Contratti di mutuo, anatocismo e ammortamento alla francese

Pubblicato lunedì 05 marzo 2012 da Massimo Lanzilotti in: Mutui

L’anatocismo viene praticato oltre che sui conti correnti anche sui mutui ordinari. Solitamente le banche usano calcolare gli interessi di mora non sulla quota capitale impagata ma sull’intero importo della rata, generando una produzione di interessi su interessi. La Cassazione si era pronunciata anche su questa forma di anatocismo, stabilendo che la pattuizione intervenuta preventivamente all’atto della stipula del mutuo con la quale si prevede la corresponsione di interessi di mora sulle rate scadute e non pagate già comprensive degli interessi corrispettivi, costituisce violazione del divieto di anatocismo, secondo la disciplina dettata dall’art. 1283 c.c..

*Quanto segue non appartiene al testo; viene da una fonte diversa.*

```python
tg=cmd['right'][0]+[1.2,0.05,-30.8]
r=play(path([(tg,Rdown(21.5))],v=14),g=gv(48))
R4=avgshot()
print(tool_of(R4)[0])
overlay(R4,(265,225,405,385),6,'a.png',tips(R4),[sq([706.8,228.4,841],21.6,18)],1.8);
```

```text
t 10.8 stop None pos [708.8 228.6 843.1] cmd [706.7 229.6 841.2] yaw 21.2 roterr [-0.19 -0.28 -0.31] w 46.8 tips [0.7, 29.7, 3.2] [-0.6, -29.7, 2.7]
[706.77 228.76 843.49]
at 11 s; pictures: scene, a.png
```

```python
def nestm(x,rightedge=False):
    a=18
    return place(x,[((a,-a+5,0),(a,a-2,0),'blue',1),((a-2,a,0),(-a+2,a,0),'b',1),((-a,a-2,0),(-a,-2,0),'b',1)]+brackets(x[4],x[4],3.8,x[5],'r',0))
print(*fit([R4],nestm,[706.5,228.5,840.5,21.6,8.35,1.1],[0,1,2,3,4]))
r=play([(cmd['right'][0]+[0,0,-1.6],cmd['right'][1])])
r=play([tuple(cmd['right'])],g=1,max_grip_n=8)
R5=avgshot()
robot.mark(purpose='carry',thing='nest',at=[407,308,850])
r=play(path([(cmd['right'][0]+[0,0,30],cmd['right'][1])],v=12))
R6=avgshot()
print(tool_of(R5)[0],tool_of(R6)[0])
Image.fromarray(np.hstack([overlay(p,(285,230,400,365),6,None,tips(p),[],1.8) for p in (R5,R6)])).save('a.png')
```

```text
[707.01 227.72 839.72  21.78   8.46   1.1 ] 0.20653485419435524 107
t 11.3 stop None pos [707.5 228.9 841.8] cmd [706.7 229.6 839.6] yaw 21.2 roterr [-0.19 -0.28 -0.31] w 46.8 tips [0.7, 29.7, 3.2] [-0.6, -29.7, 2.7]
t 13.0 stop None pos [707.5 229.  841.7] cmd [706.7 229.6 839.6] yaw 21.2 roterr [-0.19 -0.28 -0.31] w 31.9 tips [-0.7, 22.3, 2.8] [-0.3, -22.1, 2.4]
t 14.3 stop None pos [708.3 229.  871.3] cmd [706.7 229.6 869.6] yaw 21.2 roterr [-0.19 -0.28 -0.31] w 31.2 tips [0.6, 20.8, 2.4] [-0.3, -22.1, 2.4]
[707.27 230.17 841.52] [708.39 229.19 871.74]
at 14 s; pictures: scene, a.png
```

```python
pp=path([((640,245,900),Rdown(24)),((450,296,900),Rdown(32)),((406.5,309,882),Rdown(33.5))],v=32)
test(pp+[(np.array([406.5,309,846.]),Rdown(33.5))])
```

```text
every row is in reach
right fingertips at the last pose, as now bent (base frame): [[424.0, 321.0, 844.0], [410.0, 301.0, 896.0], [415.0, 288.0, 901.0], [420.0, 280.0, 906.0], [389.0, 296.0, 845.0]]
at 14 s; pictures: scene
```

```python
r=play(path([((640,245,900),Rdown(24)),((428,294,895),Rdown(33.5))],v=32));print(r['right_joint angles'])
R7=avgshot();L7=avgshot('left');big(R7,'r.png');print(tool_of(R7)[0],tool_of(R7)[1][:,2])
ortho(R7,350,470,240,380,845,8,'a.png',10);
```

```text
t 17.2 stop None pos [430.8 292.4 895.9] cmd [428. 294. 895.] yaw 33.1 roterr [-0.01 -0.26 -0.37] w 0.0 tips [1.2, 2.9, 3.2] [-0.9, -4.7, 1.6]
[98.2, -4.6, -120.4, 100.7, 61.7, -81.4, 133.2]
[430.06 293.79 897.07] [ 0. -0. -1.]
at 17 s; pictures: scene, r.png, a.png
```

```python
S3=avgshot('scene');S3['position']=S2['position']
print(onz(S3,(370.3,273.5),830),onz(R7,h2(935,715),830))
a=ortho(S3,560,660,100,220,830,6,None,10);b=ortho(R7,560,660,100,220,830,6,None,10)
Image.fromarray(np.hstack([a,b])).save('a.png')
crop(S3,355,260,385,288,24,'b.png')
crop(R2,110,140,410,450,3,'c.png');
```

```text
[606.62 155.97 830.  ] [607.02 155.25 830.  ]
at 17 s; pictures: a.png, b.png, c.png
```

Anche la Corte di Cassazione ha ribadito che “in ipotesi di mutuo per il quale sia previsto un piano di restituzione differito nel tempo, mediante pagamento di rate costanti comprensive di parte del capitale e degli interessi, questi ultimi conservano la loro natura e non si trasformano invece in capitale da restituire al mutuante, cosicché la convenzione, contestuale alla stipulazione del mutuo, la quale  stabilisca che sulle rate scadute decorrano gli interessi sull’intera somma integra un fenomeno anatocistico, vietato dall’art. 1283 c.c.”.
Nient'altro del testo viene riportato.